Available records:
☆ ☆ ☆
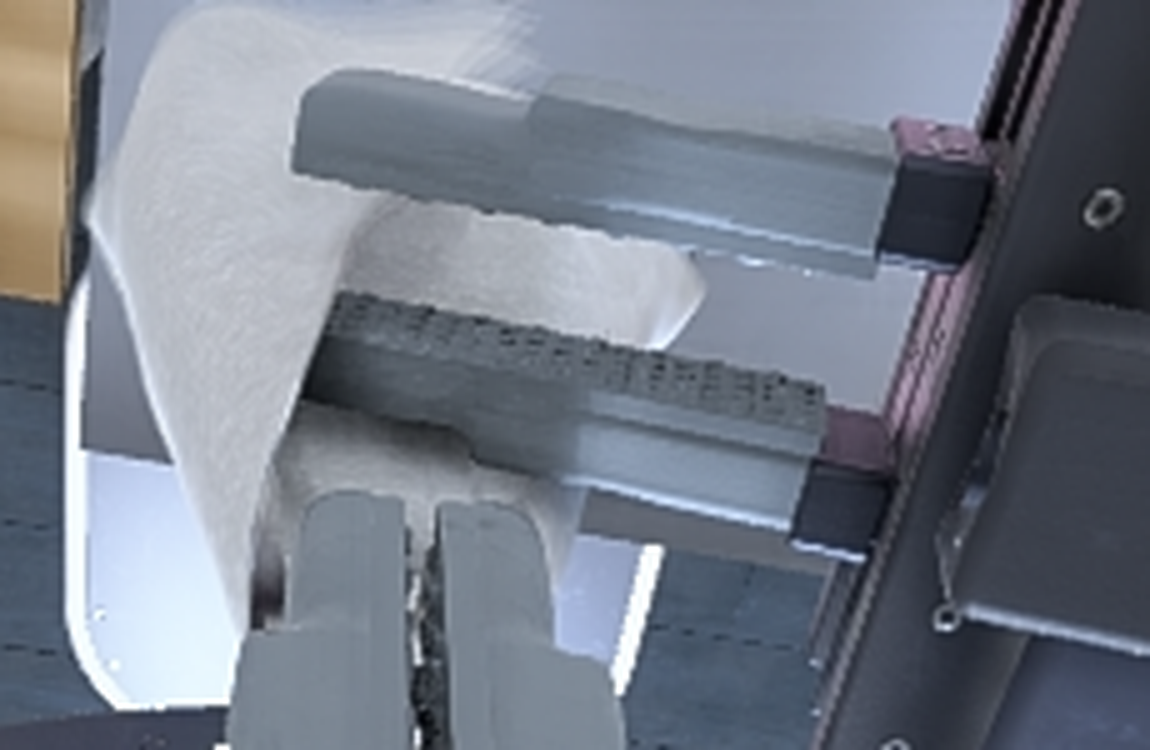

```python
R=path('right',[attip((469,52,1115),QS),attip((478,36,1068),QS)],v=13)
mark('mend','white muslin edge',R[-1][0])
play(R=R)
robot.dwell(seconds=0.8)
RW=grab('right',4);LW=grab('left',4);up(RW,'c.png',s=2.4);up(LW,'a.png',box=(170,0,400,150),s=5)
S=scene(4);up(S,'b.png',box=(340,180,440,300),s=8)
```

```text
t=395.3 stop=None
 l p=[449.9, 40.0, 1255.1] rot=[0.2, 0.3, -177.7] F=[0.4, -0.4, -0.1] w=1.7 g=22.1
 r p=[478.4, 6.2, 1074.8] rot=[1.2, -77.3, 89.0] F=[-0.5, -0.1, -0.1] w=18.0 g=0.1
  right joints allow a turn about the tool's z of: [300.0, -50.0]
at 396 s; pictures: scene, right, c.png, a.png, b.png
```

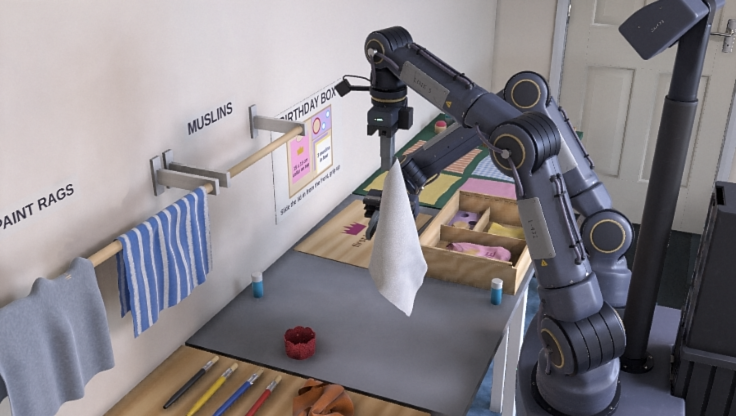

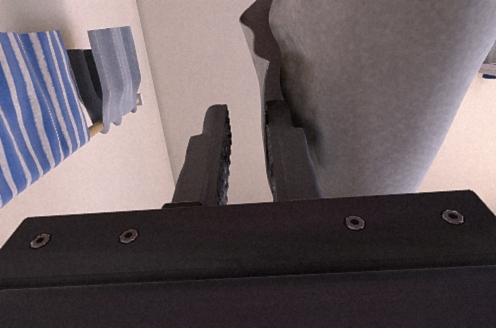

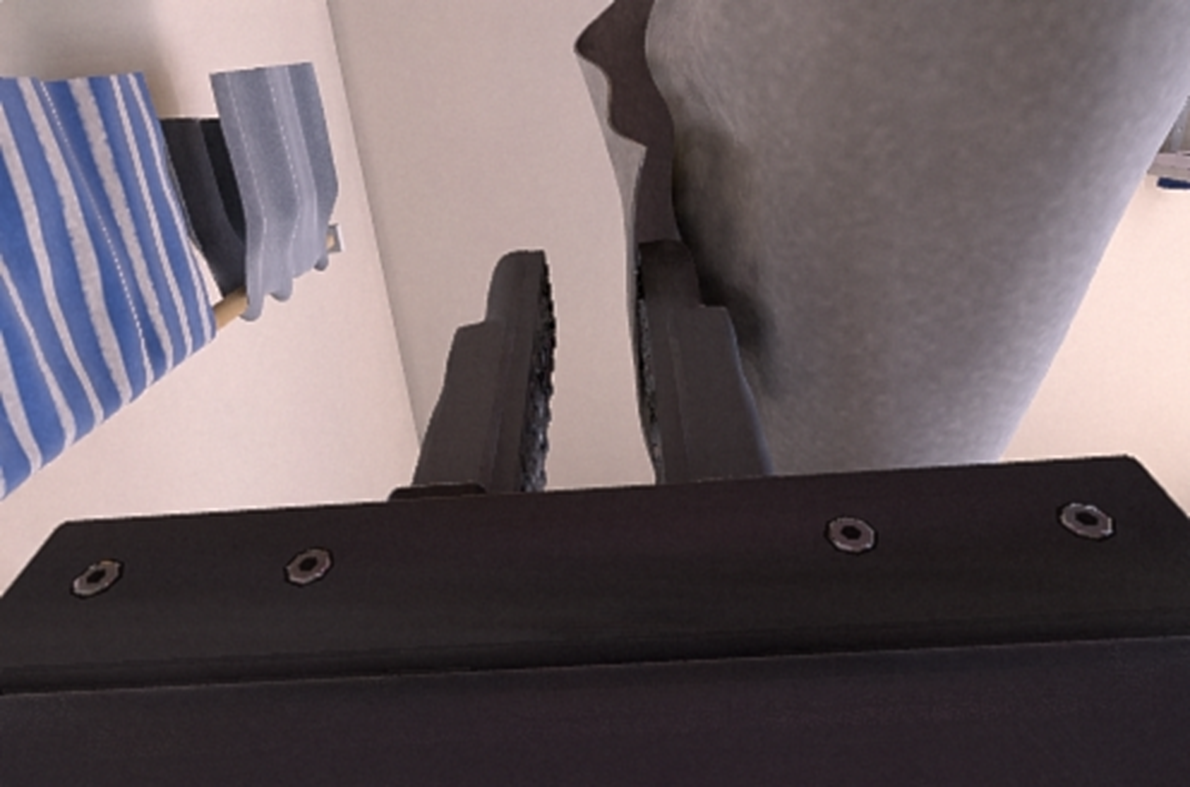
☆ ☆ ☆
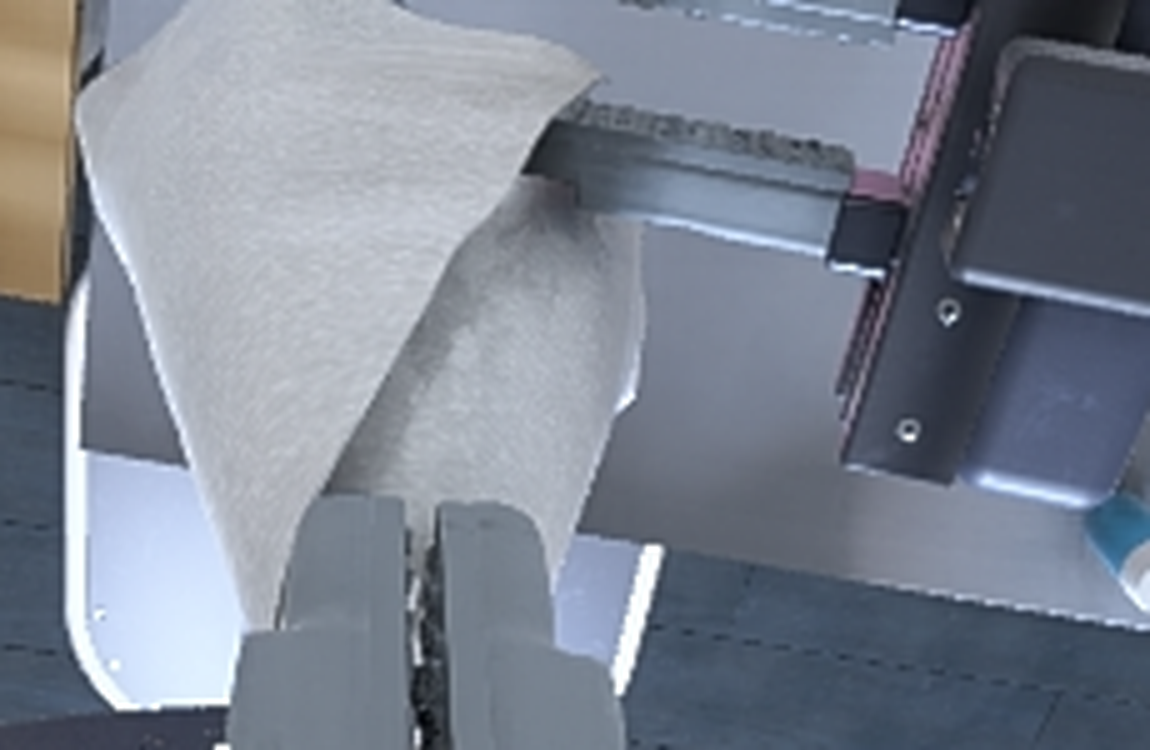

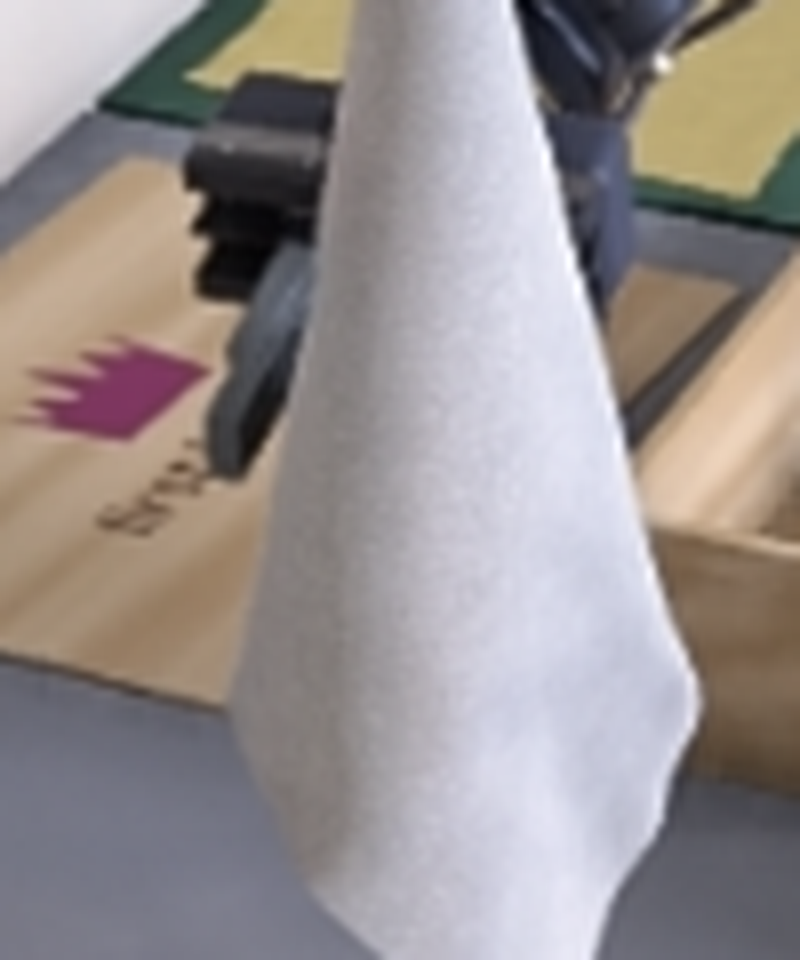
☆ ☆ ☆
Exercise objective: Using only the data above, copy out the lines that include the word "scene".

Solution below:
S=scene(4);up(S,'b.png',box=(340,180,440,300),s=8)
at 396 s; pictures: scene, right, c.png, a.png, b.png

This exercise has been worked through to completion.